Kusingkapkan gaunku dan naik punggung Xion perlahan.
“Maaf, aku berat,” ucapku karena merasa tak enak hati dengan tawaran baiknya.
“Tak seberat yang kukira ternyata haha. Pegangan yang erat kalau kau tak ingin jatuh.”
Segera kuikuti perkataannya, semakin kueratkan peganganku di bahu Xion. Rasanya aneh, mungkin karena ini pertama kalinya bagiku?
Xion membawaku masuk dan mendudukkanku di sebuah kursi busa panjang. Sepertinya ruangan ini memang untuk tamu atau mungkin tempat untuk bercengkerama santai. Dilihat dari desain ruangan yang sengaja dibuat nyaman untuk siapapun yang menempatinya.
Setelah memastikan posisiku sudah nyaman, Xion segera pergi meninggalkanku entah kemana.
Ah, rasanya nyaman sekali. Setelah kaki ini tak hentinya melangkah, akhirnya kali ini mereka bisa sedikit beristirahat. Aku tak merasakan apapun ketika melangkahkan kakiku tanpa alas tadi. Tapi sekarang ini bisa kurasakan perih di kakiku. Tanganku mengelus perlahan pergelangan tanganku satunya. Bekas merah itu masih ada dan sakit juga ternyata. Hati ini mendadak kesal mengingat perlakuan Leedo tadi.
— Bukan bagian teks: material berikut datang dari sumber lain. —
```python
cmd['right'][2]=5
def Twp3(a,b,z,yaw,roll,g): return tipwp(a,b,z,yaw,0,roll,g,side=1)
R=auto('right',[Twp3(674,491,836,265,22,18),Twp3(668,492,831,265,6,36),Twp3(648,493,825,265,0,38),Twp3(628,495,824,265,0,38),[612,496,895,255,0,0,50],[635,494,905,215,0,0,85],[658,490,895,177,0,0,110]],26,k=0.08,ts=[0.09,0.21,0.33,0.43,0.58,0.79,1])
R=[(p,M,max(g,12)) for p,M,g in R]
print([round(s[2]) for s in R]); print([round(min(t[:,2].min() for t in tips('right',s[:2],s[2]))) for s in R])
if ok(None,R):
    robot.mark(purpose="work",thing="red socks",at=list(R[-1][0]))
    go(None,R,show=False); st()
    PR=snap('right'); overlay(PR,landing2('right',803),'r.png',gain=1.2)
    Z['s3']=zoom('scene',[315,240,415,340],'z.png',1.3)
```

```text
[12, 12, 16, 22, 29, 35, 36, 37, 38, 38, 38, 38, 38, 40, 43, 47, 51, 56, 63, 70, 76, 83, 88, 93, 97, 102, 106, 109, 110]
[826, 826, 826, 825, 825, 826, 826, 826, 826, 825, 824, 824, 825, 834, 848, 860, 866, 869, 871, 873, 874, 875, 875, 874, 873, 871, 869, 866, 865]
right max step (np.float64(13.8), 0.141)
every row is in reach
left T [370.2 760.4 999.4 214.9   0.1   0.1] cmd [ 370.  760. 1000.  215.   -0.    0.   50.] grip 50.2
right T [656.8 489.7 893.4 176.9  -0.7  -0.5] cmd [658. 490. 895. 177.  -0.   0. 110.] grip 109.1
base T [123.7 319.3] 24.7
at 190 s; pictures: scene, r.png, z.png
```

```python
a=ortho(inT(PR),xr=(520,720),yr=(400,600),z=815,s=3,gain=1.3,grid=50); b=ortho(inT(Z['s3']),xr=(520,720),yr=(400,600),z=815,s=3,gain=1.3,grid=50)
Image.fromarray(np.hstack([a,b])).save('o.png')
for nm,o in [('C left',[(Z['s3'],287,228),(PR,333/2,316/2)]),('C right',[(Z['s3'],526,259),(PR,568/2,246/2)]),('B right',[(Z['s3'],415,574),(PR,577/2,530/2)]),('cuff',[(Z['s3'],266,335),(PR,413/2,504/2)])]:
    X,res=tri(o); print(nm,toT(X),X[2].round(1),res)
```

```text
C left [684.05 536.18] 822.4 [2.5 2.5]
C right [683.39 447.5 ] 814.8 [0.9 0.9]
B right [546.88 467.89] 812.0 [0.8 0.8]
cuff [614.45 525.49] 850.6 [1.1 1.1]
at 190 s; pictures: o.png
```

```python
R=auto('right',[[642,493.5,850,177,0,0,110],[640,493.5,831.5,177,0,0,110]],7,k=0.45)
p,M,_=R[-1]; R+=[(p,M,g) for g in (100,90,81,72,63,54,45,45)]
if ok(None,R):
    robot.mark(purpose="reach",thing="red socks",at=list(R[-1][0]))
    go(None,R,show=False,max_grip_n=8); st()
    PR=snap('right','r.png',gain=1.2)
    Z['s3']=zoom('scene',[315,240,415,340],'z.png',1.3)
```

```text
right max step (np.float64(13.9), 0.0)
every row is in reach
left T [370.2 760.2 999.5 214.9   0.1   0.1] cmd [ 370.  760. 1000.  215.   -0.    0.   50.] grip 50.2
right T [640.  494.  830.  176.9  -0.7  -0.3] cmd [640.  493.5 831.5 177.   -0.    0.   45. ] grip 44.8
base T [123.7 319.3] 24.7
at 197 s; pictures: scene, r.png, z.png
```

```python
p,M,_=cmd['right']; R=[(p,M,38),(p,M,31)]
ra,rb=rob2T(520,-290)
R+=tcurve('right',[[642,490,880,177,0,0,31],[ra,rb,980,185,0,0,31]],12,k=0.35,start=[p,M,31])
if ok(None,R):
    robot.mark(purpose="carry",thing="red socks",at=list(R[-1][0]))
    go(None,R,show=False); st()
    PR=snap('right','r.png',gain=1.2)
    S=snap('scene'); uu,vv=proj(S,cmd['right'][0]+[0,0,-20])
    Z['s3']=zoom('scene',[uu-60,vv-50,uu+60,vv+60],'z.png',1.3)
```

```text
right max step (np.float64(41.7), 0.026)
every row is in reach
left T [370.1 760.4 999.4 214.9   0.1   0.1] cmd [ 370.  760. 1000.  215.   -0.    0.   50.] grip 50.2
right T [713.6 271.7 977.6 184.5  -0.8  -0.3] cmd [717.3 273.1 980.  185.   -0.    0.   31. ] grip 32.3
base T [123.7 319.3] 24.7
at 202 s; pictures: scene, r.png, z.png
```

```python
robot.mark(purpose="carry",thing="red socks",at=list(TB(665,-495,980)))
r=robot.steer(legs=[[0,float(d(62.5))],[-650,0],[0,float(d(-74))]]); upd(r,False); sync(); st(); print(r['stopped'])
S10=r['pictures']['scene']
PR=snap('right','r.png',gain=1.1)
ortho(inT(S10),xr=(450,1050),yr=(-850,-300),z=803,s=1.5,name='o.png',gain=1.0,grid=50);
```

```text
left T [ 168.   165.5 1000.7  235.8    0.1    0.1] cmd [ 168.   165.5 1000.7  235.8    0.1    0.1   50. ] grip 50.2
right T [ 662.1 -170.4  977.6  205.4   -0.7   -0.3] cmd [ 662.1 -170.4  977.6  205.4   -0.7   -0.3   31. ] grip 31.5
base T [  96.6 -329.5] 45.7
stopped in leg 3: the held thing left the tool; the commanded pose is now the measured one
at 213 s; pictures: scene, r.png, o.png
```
Ternyata masih ada lelaki yang bisa sekasar itu pada wanita.
Xion datang membawa sebuah kotak obat lalu ia dengan santai memangku kakiku.
“Eh, tunggu—–”
“Aku tahu kamu memiliki kehormatan dan harga diri. Melihat dari gaun yang kau pakai, aku bisa tahu bahwa Aradia adalah seorang putri bangsawan. Tapi untuk saat ini saja, kumohon menurut lah. Jangan banyak protes.”
Kembali aku terdiam karena kata-kata Xion. Aku curiga kalau dia punya kekuatan tersembunyi bisa membaca pikiran orang.
Dengan telaten Xion membersihkan luka-luka di kakiku. Aku sedikit mendesis karena perih dan panas yang kurasakan.
“Sakit ? Tahan dulu ya. Luka-luka ini bisa infeksi kalau tidak didisinfeksi dulu.” Xion menatapku khawatir.
“Terima kasih, Xion.” Kulemparkan senyum tipis padanya. Lalu kulihat ia membalas dengan senyum yang tak kalah manisnya.
“Wah, kamu gadis yang dimaksud Leedo? Tak kusangka ternyata kau akan secantik ini.”
Kepalaku menoleh ke arah sumber suara tadi.
Lelaki lain lagi. Sebenarnya ada berapa jumlah penghuni dunia ini?